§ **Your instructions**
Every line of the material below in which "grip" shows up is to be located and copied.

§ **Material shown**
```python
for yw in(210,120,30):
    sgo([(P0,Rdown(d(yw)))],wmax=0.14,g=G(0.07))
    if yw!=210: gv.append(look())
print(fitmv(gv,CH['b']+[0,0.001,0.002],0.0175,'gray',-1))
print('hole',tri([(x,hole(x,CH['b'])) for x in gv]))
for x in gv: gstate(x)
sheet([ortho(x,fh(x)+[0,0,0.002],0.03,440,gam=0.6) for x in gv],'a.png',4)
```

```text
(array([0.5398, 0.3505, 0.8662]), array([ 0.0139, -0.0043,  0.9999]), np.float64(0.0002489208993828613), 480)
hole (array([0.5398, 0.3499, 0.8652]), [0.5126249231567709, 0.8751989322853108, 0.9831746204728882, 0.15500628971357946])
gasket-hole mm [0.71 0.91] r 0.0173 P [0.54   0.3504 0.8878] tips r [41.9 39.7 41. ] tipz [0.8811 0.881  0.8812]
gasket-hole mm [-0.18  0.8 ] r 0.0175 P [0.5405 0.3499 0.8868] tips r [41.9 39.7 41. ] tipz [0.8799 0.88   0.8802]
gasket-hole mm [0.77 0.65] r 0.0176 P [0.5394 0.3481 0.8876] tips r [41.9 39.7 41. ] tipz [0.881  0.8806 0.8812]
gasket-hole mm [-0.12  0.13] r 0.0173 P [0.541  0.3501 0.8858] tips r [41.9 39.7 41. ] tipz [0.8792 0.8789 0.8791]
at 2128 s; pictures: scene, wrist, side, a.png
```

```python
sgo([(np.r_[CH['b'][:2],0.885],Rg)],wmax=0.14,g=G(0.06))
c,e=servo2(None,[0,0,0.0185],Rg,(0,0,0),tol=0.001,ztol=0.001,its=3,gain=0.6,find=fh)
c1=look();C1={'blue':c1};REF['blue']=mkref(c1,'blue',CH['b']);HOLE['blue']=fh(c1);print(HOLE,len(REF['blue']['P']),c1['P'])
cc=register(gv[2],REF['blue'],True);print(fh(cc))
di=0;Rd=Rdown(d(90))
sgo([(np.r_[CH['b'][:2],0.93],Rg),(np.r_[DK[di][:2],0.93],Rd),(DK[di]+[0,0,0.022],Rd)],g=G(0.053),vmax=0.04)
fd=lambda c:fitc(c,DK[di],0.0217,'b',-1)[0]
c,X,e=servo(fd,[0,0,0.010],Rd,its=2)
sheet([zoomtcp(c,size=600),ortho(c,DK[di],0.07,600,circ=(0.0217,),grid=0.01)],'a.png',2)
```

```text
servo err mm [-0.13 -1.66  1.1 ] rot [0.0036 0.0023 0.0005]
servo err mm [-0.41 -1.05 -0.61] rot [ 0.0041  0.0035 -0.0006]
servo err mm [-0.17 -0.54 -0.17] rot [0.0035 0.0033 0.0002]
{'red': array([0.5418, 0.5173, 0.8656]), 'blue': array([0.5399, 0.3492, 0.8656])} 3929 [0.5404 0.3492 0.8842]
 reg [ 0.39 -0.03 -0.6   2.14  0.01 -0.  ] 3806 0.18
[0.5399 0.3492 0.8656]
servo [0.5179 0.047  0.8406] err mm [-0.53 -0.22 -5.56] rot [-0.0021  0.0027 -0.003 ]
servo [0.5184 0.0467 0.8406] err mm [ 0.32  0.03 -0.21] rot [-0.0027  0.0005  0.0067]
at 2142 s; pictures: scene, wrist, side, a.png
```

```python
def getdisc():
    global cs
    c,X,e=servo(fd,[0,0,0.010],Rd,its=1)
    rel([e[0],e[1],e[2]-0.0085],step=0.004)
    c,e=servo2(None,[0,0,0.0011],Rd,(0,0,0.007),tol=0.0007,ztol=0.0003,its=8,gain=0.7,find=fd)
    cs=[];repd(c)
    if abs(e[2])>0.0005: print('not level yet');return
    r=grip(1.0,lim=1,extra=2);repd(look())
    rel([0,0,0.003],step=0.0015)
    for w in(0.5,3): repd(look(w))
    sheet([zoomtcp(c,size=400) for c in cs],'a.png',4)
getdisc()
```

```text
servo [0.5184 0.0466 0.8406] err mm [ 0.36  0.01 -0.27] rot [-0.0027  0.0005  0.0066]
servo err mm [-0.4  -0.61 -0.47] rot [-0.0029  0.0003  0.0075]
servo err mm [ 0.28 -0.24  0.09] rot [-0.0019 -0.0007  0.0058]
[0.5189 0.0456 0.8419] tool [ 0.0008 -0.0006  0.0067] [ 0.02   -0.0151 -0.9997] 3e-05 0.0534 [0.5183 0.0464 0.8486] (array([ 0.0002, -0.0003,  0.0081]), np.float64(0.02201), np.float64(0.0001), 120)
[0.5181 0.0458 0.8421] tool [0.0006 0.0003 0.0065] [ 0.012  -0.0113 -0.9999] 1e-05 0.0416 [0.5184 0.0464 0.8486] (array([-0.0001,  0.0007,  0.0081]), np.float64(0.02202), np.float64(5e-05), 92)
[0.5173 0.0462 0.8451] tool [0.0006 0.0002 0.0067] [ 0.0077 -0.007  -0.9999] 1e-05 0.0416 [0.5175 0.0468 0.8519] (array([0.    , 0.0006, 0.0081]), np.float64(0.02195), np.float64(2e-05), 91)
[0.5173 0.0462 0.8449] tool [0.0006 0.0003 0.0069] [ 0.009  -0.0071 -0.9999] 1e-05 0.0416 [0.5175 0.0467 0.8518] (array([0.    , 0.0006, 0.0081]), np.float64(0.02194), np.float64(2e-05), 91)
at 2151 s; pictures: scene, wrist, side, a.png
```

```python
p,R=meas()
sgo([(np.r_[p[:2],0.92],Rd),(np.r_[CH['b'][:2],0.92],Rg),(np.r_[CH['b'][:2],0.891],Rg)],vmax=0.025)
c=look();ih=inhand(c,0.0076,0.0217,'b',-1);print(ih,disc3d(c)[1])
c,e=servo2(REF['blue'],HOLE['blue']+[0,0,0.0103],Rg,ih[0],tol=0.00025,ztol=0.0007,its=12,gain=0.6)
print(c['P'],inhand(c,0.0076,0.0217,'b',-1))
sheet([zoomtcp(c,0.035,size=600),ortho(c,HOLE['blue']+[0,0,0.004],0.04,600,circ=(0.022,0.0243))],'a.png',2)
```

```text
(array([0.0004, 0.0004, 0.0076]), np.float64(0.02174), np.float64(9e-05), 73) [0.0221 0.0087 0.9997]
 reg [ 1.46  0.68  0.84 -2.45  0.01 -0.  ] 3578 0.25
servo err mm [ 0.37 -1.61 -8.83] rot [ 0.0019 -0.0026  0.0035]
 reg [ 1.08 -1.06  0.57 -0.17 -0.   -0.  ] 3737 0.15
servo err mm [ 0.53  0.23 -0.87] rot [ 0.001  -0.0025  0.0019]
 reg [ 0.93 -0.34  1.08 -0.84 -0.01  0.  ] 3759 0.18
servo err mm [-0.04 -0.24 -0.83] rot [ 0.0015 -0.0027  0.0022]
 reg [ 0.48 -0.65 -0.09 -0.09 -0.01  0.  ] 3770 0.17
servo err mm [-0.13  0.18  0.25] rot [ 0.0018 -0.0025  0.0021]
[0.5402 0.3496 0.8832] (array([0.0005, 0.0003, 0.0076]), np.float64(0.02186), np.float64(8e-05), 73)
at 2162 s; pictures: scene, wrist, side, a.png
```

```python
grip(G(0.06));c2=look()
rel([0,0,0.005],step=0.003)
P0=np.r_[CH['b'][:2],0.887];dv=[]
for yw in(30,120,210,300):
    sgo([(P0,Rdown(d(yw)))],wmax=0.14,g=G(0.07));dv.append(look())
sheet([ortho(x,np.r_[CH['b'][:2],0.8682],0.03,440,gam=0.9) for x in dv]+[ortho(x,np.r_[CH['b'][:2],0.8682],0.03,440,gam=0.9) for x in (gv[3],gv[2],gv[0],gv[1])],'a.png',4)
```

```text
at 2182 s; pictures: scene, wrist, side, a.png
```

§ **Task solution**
    r=grip(1.0,lim=1,extra=2);repd(look())
grip(G(0.06));c2=look()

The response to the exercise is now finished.